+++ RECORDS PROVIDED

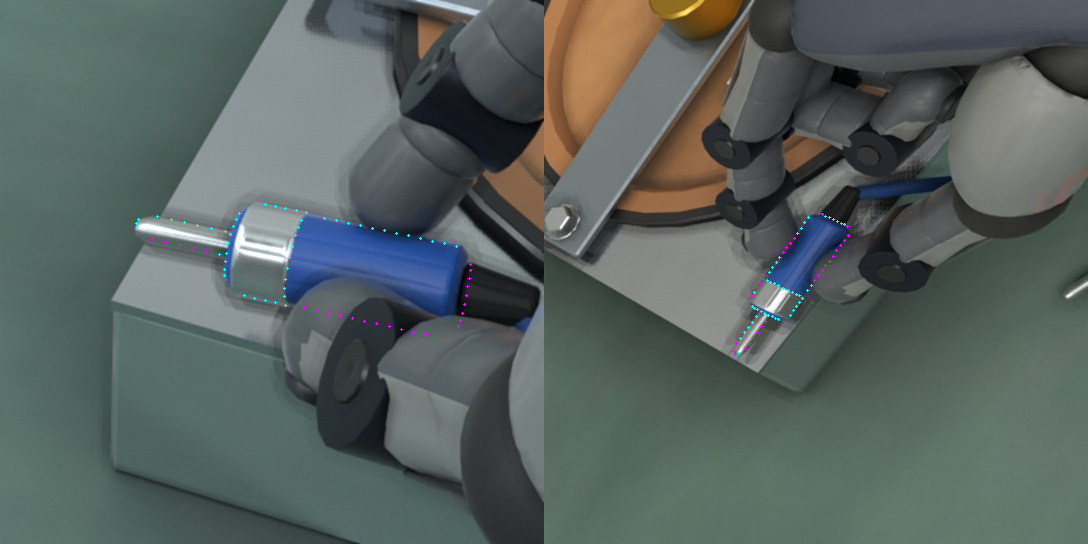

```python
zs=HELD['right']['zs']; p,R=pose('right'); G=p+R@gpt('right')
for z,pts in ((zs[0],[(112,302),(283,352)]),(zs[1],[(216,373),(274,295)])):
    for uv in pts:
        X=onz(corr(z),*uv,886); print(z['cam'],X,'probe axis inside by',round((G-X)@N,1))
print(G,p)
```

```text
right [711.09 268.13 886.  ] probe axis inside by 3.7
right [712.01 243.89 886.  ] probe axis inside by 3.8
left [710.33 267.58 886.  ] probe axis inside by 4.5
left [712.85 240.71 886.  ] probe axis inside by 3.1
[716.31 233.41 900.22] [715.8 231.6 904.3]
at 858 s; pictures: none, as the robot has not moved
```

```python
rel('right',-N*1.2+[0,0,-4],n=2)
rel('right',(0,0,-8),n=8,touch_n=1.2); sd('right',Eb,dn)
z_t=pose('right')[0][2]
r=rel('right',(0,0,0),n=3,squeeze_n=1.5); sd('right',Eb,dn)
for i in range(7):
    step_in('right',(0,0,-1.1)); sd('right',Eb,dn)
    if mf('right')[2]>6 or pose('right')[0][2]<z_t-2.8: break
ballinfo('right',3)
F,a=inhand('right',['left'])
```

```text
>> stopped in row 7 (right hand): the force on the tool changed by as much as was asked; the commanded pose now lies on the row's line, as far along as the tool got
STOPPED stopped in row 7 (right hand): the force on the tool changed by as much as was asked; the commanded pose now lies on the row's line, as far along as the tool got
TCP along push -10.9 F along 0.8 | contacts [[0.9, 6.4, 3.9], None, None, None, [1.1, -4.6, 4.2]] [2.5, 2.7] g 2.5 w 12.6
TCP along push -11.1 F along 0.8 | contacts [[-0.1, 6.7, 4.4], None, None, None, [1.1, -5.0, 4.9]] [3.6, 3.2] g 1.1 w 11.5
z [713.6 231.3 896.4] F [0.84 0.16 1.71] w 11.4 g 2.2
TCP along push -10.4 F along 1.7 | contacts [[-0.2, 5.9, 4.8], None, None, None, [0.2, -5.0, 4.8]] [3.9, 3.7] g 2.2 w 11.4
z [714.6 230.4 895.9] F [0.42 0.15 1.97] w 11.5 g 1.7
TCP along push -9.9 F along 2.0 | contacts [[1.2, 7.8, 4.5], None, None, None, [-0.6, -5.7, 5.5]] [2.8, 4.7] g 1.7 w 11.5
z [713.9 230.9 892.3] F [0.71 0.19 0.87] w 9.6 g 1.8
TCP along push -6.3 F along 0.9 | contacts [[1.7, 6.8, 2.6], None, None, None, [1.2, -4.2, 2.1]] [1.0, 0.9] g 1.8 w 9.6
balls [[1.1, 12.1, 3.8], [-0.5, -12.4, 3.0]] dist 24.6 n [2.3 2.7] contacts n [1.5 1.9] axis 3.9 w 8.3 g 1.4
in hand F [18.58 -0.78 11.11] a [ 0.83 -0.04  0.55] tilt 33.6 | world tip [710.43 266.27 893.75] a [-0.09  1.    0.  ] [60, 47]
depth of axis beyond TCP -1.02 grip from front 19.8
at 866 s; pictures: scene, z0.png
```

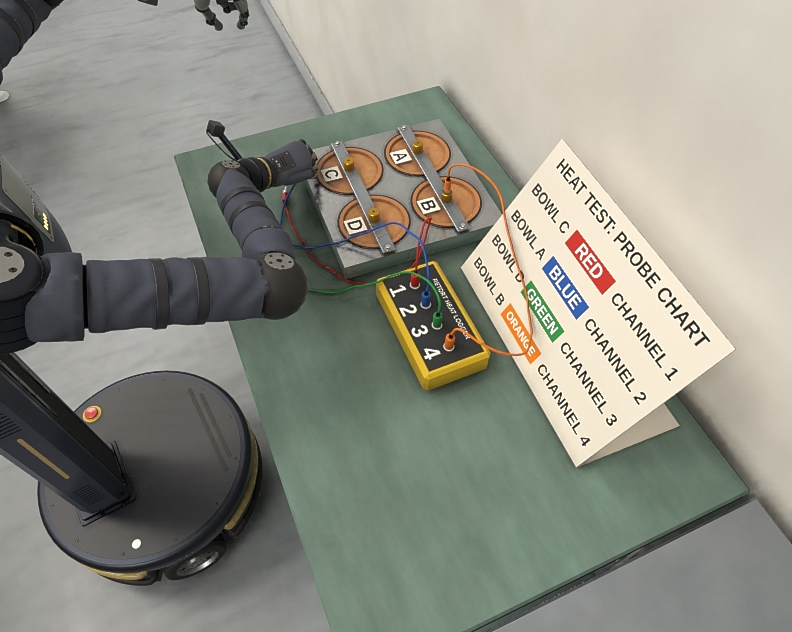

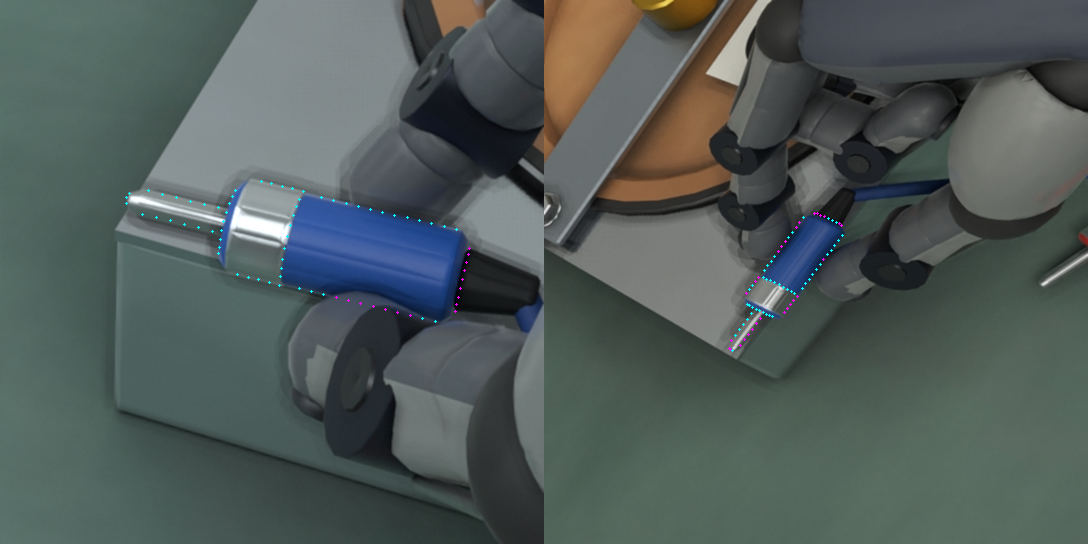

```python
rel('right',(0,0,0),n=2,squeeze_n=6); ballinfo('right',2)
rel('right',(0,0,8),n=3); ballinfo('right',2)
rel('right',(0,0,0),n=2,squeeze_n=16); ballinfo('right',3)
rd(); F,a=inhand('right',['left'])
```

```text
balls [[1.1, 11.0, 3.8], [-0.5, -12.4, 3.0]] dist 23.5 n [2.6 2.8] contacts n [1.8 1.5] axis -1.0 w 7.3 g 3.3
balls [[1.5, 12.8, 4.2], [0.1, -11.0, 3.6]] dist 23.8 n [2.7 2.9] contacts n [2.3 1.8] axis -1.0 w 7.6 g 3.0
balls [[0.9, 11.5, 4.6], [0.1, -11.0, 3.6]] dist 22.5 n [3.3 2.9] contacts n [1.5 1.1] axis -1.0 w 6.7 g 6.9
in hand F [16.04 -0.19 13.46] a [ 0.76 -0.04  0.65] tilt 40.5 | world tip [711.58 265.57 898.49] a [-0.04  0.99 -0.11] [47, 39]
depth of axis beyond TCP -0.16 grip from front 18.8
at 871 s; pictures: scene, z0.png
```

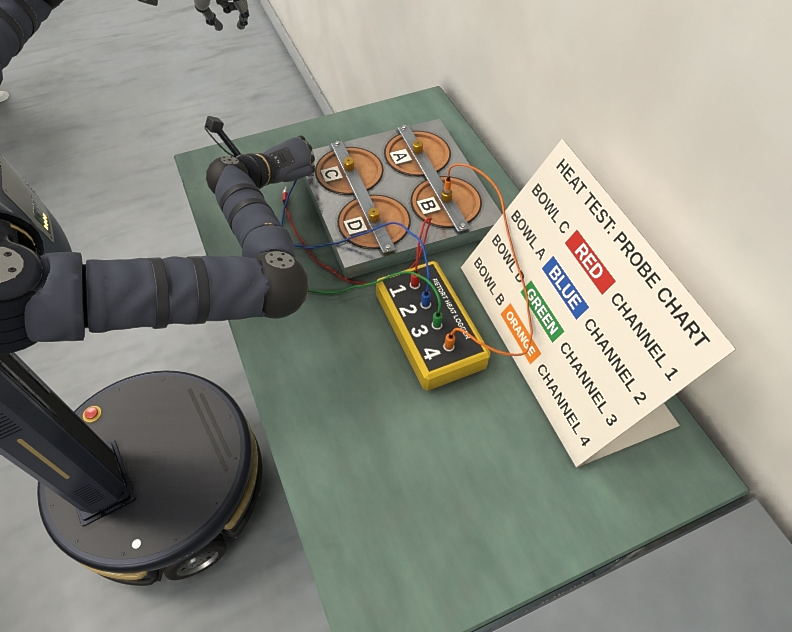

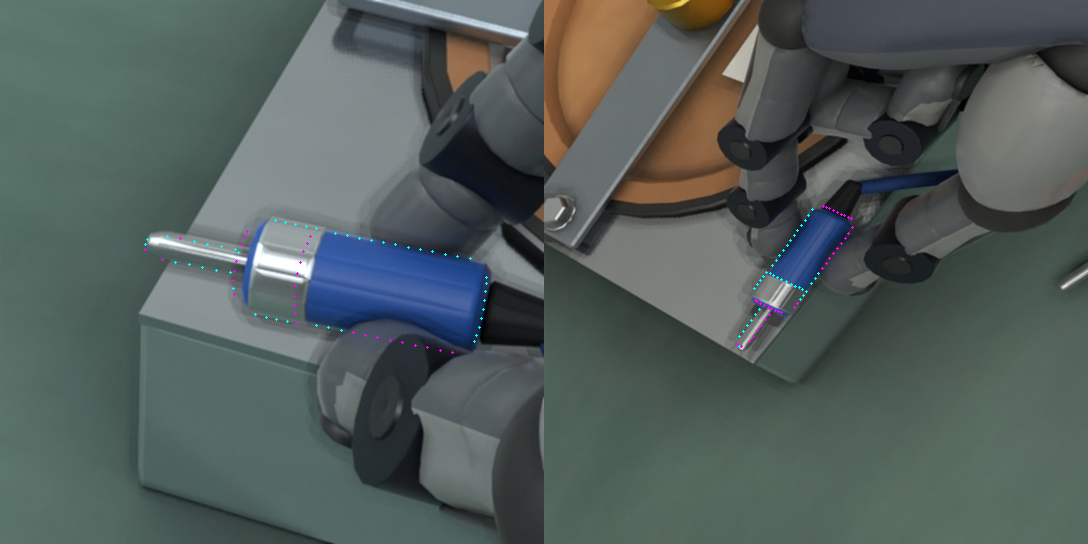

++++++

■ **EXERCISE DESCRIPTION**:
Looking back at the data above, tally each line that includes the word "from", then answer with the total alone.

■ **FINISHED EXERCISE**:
2